The novel's weaknesses are minor but worth noting. The tabloid and gossip column interludes, while cleverly used to mark time and provide ironic counterpoint, occasionally feel formulaic. Some of the later husbands (Max, Robert) receive less development than the earlier ones, making the novel's second half feel slightly compressed. And there are moments where Evelyn's narration reads more like contemporary sensibility than mid-century consciousness — her vocabulary of identity politics feels at times more 2017 than 1960. But these are quibbles in a novel that overwhelmingly delivers on its ambitions.
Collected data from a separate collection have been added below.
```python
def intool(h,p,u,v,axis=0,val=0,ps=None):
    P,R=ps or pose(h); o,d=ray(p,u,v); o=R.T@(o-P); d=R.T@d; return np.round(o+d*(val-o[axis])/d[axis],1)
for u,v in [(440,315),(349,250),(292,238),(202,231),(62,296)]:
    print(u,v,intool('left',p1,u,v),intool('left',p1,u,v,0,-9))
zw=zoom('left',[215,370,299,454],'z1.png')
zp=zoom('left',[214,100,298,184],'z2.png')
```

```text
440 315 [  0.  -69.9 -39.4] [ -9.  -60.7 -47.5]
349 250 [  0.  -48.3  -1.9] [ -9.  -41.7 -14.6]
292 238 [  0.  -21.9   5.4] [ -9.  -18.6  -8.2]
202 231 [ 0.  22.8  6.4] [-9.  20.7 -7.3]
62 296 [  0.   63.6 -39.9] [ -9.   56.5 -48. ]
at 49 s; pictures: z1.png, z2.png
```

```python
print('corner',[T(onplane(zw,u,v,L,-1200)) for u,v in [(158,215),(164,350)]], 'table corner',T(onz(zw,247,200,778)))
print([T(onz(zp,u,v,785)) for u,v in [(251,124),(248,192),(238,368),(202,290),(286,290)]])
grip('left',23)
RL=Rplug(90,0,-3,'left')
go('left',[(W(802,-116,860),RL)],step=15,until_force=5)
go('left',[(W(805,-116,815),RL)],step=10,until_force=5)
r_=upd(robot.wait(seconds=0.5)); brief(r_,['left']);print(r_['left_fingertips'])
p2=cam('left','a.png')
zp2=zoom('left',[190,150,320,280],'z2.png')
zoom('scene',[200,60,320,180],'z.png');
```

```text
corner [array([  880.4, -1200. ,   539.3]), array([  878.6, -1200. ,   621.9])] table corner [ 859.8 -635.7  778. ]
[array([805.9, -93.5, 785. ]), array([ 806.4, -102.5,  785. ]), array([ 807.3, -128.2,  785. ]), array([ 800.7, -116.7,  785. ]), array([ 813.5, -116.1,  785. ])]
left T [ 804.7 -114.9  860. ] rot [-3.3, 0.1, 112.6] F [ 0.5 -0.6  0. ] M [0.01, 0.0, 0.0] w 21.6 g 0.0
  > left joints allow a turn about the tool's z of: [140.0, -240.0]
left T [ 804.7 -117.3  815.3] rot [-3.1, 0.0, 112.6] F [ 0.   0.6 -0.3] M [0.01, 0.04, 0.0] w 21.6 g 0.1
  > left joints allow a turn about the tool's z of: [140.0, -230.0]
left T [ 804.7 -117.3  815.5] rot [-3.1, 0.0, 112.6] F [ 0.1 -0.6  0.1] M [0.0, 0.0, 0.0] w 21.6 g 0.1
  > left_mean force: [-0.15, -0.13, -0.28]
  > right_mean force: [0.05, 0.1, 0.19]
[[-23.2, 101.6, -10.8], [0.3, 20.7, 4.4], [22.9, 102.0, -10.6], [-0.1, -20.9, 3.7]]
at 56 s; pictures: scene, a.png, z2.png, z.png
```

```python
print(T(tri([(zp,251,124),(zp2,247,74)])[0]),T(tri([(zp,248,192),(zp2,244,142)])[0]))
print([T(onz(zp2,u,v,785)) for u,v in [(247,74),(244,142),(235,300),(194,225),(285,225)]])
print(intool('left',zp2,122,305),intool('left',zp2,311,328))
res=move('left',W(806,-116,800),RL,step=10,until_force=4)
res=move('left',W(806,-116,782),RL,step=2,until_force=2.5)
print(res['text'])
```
What Reid achieves here is a popular novel that manages to be genuinely subversive. Beneath the glamorous surface — the gowns, the Oscars, the palatial homes — lies a sustained argument about who gets to control their own narrative, who gets to love openly, and what it costs to live as your full self in a world that demands you be only one thing. Evelyn Hugo is a character who will stay with readers long after the final page, not because she is likable (she is often not) but because she is unapologetically, complicatedly, magnificently herself. "I think that loving you has been the truest thing about me," she tells Celia. In a novel about masks and performances, that line of unadorned honesty hits like a revelation.